Everything Every Band All at Once II: The Relationship Between Optical Size and Stellar Mass Over Eight Billion Years of Cosmic History

Abstract

While the size-mass relation provides insight into the structural evolution of galaxies, the data available and methods employed have hindered our ability to study a detailed and comprehensive description of this key relation across cosmic history. The first paper in this series presents a morphology catalog based on 20 band JWST data in the field of Abell 2744. In this paper we utilize this catalog to measure the size-mass relation from $0.5<z<8$ and $0.5<z<3$ for star-forming and quiescent galaxies respectively. We perform a global fit to our sample using B-splines to flexibly model the redshift evolution which enforces smooth evolution and can account for all observational uncertainties. Symbolic regression is used to derive simple and portable expressions that describe the redshift evolution of the size-mass relation.

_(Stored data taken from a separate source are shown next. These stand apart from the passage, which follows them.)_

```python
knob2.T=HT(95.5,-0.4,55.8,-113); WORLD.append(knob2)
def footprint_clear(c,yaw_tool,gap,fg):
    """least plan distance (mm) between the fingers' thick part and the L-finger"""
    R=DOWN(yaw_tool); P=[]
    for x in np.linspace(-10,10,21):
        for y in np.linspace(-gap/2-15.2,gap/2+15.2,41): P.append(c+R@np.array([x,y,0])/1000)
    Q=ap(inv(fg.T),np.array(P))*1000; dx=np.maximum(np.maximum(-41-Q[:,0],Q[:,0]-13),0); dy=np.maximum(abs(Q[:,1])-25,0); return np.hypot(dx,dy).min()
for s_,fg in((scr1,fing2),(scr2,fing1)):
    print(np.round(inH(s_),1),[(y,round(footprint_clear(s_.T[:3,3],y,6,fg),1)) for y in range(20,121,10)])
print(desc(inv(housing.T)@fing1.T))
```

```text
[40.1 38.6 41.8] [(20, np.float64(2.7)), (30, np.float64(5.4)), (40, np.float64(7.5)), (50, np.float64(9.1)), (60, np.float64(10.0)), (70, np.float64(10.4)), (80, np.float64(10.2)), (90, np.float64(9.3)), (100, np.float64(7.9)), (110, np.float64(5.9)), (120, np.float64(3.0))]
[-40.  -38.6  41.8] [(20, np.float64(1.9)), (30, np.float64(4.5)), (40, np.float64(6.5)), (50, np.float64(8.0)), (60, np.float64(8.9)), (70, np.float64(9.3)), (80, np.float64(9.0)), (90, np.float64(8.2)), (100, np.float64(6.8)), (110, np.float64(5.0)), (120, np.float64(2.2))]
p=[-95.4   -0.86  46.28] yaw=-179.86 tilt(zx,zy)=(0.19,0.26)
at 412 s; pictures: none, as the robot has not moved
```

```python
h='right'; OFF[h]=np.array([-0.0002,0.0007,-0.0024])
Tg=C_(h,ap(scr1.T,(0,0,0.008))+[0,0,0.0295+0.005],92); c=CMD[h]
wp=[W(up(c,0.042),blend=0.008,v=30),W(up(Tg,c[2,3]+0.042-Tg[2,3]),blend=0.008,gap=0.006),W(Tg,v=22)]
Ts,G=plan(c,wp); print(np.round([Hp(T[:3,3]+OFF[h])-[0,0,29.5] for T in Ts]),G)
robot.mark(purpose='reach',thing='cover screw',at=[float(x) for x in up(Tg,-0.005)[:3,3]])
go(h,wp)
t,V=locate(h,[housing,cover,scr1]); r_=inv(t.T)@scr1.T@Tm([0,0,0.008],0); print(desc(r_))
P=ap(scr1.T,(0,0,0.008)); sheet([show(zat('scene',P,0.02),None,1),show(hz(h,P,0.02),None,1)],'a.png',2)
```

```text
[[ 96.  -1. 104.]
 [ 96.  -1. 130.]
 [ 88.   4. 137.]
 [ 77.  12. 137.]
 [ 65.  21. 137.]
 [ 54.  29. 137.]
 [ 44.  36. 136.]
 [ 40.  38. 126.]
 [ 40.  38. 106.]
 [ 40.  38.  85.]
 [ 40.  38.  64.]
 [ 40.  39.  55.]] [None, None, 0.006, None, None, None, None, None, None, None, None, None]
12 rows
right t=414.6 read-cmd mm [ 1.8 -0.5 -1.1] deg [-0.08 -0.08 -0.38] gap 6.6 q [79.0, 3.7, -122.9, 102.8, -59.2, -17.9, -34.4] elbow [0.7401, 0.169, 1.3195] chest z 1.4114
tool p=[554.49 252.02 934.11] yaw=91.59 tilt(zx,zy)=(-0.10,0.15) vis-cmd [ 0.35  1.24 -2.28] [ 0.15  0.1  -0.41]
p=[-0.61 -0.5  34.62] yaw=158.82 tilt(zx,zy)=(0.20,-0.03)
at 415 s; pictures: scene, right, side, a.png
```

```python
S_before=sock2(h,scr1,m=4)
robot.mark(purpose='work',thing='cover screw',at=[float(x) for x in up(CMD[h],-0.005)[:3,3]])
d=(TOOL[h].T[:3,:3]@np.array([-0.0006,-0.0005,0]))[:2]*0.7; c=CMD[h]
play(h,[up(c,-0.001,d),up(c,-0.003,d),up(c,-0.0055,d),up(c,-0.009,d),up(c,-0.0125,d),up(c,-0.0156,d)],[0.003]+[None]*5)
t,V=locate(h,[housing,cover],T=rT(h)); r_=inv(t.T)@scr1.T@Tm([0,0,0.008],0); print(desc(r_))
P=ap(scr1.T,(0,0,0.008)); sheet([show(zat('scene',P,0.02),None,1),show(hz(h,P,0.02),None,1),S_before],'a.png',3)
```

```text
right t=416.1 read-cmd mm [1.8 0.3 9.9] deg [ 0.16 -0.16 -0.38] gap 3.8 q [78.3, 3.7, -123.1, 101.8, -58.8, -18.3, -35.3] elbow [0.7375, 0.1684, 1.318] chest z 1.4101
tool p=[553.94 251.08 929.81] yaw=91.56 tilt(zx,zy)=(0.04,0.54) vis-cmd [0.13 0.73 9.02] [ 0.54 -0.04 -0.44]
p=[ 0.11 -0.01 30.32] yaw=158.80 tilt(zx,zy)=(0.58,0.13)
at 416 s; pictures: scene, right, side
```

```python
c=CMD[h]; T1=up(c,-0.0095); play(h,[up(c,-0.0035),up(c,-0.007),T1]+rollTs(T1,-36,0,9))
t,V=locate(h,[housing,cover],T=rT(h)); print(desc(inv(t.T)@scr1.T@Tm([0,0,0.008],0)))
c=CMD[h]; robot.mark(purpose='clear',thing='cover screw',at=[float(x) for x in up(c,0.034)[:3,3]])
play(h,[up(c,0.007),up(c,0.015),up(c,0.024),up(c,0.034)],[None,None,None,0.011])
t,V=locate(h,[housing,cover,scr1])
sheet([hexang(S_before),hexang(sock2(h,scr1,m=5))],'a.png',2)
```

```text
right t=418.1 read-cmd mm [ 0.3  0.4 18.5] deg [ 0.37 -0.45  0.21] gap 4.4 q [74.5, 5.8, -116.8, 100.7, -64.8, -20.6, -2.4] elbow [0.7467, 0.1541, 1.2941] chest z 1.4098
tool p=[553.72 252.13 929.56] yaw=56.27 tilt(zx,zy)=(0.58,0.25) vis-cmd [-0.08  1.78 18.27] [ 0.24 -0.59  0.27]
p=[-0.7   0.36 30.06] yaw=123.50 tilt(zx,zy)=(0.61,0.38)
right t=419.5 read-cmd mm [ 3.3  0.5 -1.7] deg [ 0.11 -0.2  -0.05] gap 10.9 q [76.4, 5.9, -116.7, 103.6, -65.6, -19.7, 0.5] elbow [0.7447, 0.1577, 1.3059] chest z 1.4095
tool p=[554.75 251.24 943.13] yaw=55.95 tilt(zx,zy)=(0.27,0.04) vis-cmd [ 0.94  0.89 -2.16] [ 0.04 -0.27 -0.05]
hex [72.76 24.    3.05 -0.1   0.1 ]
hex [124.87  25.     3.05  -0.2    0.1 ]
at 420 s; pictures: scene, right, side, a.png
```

Analyzing the size evolution of star-forming galaxies in the context of previous work at $z\sim0$ and $z>10$, we discuss three distinct phases: Rapid growth at $z>5$, growth that mimics dark matter halos at $5< z <1$ and a late plateau at $0.5<z<1$. For quiescent galaxies we confirm previous findings that the size-mass relation flattens at $\log\ M_*/M_\odot < 10$, which inverts at $z>1$. Our results imply that quiescent galaxies are smaller than their star-forming counterparts only at around $\log M_*/M_\odot = 10$; the two populations have similar sizes at lower and higher masses.

Figures (13)

• Figure 1: An overview of the sample of galaxies from UNCOVER/MegaScience used in our global size mass fit. We show three panels each with a different slice of the three dimensional relationship between stellar mass, rest-frame optical size and redshift. In each panel star forming galaxies are shown with the colored points where the color describes the median of the third parameter calculated using the loess algorithm.cleveland1979cappellari2013. Quiescent galaxies are shown as individual red points.
• Figure 2: Basis functions using in the B-Splines to describe the redshift evolution of the size-mass parameters for star-forming galaxies (top) and quiescent galaxies (bottom). For star-forming galaxies we using a 3rd order spline with 12 basis function calculated using knots that are spaced equally in $\log(1+z)$ across $0.4<z<8.5$. For quiescent galaxies we also used a 3rd order spline with the same spacing but only use 6 basis function between $0.4<z<3.5$
• Figure 3: The measured evolution of the parameters describing the size-mass relationship for star-forming galaxies (defined in Eqn. \ref{['eqn:sf_pl']} and Eqn. \ref{['eqn:sf_sig']}. The red line showcases the median of the posterior with the error bars denoting the 16th - 84th percentile interval. 250 individual draws from the posterior are shown as the thin black lines. Our method utilizing B-splines to model the redshift evolution allows for complex and non-monotonic evolution while maintaining continuity and smoothness. Qualitatively we find that that the average size of galaxy, as indicated by the intercept $b$, decrease as a function of redshift, except for a plateau at $z<1$, while the slope of the size-mass relation, $m$, stays decreases from $z=0.5$ to $z=1$ but stays constant afterwards.
• Figure 4: The average size and intrinsic scatter as a function of mass and redshift as measured in this study. The redshift evolution of the average size as function of redshift for three different masses are shown in the top panel. The error bars here denote the measurement uncertainty, not the scatter within the population. At $z>1.5$ the rate of growth is similar across all masses as the slope of the size-mass relation is constant, however at $z<1$ we find more of a turnover in low mass galaxies compared to higher masses at $\log M_*/M_\odot > 9$. The measured scatter around the size-mass relation is shown as a function of mass and redshift in the bottom panel. We find a consistent negative mass dependence of the scatter, galaxies at $\log M_*/M_\odot = 10$ show a scatter of around 0.2 dex whereas for low mass galaxies at $\log M_*/M_\odot = 8$ the scatter is measured to be 0.22 dex. However, our constraints on the scatter are weak at $z>4$ due to the limited sample size of galaxies at this redshift.
• Figure 5: The measured redshift evolution of the parameters defining the double-power law model for the size-mass relationship of quiescent galaxies (Eqn. \ref{['eqn:q_dpl']} . In the top panel we display the evolution of the normalizations, the pivot radius, $r_p$ and mass, $M_p$. The bottom panel displays the low mass slope, $\alpha$, high mass slope, $\beta$ and the log-normal scatter. We find the pivot radius and low mass slope both decrease towards high redshift while the other three parameters show no evolution.